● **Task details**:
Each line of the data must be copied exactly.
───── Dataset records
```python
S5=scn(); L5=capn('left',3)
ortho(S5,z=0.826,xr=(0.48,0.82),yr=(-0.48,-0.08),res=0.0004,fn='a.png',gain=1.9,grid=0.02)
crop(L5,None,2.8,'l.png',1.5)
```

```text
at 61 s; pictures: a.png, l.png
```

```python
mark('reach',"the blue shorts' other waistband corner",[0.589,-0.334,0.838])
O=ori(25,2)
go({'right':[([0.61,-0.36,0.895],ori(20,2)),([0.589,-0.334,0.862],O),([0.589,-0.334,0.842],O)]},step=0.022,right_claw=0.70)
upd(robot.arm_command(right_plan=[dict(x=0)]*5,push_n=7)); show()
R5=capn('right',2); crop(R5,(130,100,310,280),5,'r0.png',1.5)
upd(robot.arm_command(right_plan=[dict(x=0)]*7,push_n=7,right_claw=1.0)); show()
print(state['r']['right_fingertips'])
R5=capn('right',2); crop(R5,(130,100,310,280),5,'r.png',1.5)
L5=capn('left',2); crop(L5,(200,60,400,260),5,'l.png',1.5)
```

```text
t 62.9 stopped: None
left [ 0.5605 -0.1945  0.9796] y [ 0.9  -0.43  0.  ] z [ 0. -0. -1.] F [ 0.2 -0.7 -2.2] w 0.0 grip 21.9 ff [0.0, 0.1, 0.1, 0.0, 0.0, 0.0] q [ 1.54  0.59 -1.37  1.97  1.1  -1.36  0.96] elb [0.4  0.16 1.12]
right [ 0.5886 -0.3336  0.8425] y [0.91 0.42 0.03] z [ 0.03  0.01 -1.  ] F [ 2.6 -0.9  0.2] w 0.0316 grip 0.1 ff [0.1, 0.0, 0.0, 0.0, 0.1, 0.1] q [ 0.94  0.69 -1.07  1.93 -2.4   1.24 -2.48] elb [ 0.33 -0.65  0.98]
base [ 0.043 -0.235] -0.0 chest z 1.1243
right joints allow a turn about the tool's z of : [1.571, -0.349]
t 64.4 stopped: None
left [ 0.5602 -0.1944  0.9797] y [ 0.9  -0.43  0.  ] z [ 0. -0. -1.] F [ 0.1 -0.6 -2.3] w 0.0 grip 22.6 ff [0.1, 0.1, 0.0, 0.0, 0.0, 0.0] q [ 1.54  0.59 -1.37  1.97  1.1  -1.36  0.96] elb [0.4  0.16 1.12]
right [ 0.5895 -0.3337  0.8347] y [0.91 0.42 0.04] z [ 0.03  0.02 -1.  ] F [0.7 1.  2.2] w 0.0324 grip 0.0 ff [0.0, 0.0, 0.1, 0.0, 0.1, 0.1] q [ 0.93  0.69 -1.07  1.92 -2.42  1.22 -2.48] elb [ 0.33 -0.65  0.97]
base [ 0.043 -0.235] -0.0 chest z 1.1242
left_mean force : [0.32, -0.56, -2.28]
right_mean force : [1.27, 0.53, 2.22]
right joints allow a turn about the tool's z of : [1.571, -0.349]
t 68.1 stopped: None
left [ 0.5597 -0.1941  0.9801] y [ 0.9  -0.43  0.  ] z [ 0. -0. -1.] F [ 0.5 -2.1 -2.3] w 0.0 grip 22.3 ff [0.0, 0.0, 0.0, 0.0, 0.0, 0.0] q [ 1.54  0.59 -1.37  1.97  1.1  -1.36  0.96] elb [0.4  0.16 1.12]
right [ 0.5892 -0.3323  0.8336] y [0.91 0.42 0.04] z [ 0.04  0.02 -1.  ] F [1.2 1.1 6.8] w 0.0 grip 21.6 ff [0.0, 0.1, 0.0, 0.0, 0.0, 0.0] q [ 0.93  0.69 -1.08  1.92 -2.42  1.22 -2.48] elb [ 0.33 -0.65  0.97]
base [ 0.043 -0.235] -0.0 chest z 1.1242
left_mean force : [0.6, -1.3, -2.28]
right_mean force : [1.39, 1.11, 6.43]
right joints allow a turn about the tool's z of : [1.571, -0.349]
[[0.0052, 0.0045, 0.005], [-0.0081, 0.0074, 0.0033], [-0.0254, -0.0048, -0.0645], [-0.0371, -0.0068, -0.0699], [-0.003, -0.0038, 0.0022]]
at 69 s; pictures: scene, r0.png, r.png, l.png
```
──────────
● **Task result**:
```python
S5=scn(); L5=capn('left',3)
ortho(S5,z=0.826,xr=(0.48,0.82),yr=(-0.48,-0.08),res=0.0004,fn='a.png',gain=1.9,grid=0.02)
crop(L5,None,2.8,'l.png',1.5)
```

```text
at 61 s; pictures: a.png, l.png
```

```python
mark('reach',"the blue shorts' other waistband corner",[0.589,-0.334,0.838])
O=ori(25,2)
go({'right':[([0.61,-0.36,0.895],ori(20,2)),([0.589,-0.334,0.862],O),([0.589,-0.334,0.842],O)]},step=0.022,right_claw=0.70)
upd(robot.arm_command(right_plan=[dict(x=0)]*5,push_n=7)); show()
R5=capn('right',2); crop(R5,(130,100,310,280),5,'r0.png',1.5)
upd(robot.arm_command(right_plan=[dict(x=0)]*7,push_n=7,right_claw=1.0)); show()
print(state['r']['right_fingertips'])
R5=capn('right',2); crop(R5,(130,100,310,280),5,'r.png',1.5)
L5=capn('left',2); crop(L5,(200,60,400,260),5,'l.png',1.5)
```

```text
t 62.9 stopped: None
left [ 0.5605 -0.1945  0.9796] y [ 0.9  -0.43  0.  ] z [ 0. -0. -1.] F [ 0.2 -0.7 -2.2] w 0.0 grip 21.9 ff [0.0, 0.1, 0.1, 0.0, 0.0, 0.0] q [ 1.54  0.59 -1.37  1.97  1.1  -1.36  0.96] elb [0.4  0.16 1.12]
right [ 0.5886 -0.3336  0.8425] y [0.91 0.42 0.03] z [ 0.03  0.01 -1.  ] F [ 2.6 -0.9  0.2] w 0.0316 grip 0.1 ff [0.1, 0.0, 0.0, 0.0, 0.1, 0.1] q [ 0.94  0.69 -1.07  1.93 -2.4   1.24 -2.48] elb [ 0.33 -0.65  0.98]
base [ 0.043 -0.235] -0.0 chest z 1.1243
right joints allow a turn about the tool's z of : [1.571, -0.349]
t 64.4 stopped: None
left [ 0.5602 -0.1944  0.9797] y [ 0.9  -0.43  0.  ] z [ 0. -0. -1.] F [ 0.1 -0.6 -2.3] w 0.0 grip 22.6 ff [0.1, 0.1, 0.0, 0.0, 0.0, 0.0] q [ 1.54  0.59 -1.37  1.97  1.1  -1.36  0.96] elb [0.4  0.16 1.12]
right [ 0.5895 -0.3337  0.8347] y [0.91 0.42 0.04] z [ 0.03  0.02 -1.  ] F [0.7 1.  2.2] w 0.0324 grip 0.0 ff [0.0, 0.0, 0.1, 0.0, 0.1, 0.1] q [ 0.93  0.69 -1.07  1.92 -2.42  1.22 -2.48] elb [ 0.33 -0.65  0.97]
base [ 0.043 -0.235] -0.0 chest z 1.1242
left_mean force : [0.32, -0.56, -2.28]
right_mean force : [1.27, 0.53, 2.22]
right joints allow a turn about the tool's z of : [1.571, -0.349]
t 68.1 stopped: None
left [ 0.5597 -0.1941  0.9801] y [ 0.9  -0.43  0.  ] z [ 0. -0. -1.] F [ 0.5 -2.1 -2.3] w 0.0 grip 22.3 ff [0.0, 0.0, 0.0, 0.0, 0.0, 0.0] q [ 1.54  0.59 -1.37  1.97  1.1  -1.36  0.96] elb [0.4  0.16 1.12]
right [ 0.5892 -0.3323  0.8336] y [0.91 0.42 0.04] z [ 0.04  0.02 -1.  ] F [1.2 1.1 6.8] w 0.0 grip 21.6 ff [0.0, 0.1, 0.0, 0.0, 0.0, 0.0] q [ 0.93  0.69 -1.08  1.92 -2.42  1.22 -2.48] elb [ 0.33 -0.65  0.97]
base [ 0.043 -0.235] -0.0 chest z 1.1242
left_mean force : [0.6, -1.3, -2.28]
right_mean force : [1.39, 1.11, 6.43]
right joints allow a turn about the tool's z of : [1.571, -0.349]
[[0.0052, 0.0045, 0.005], [-0.0081, 0.0074, 0.0033], [-0.0254, -0.0048, -0.0645], [-0.0371, -0.0068, -0.0699], [-0.003, -0.0038, 0.0022]]
at 69 s; pictures: scene, r0.png, r.png, l.png
```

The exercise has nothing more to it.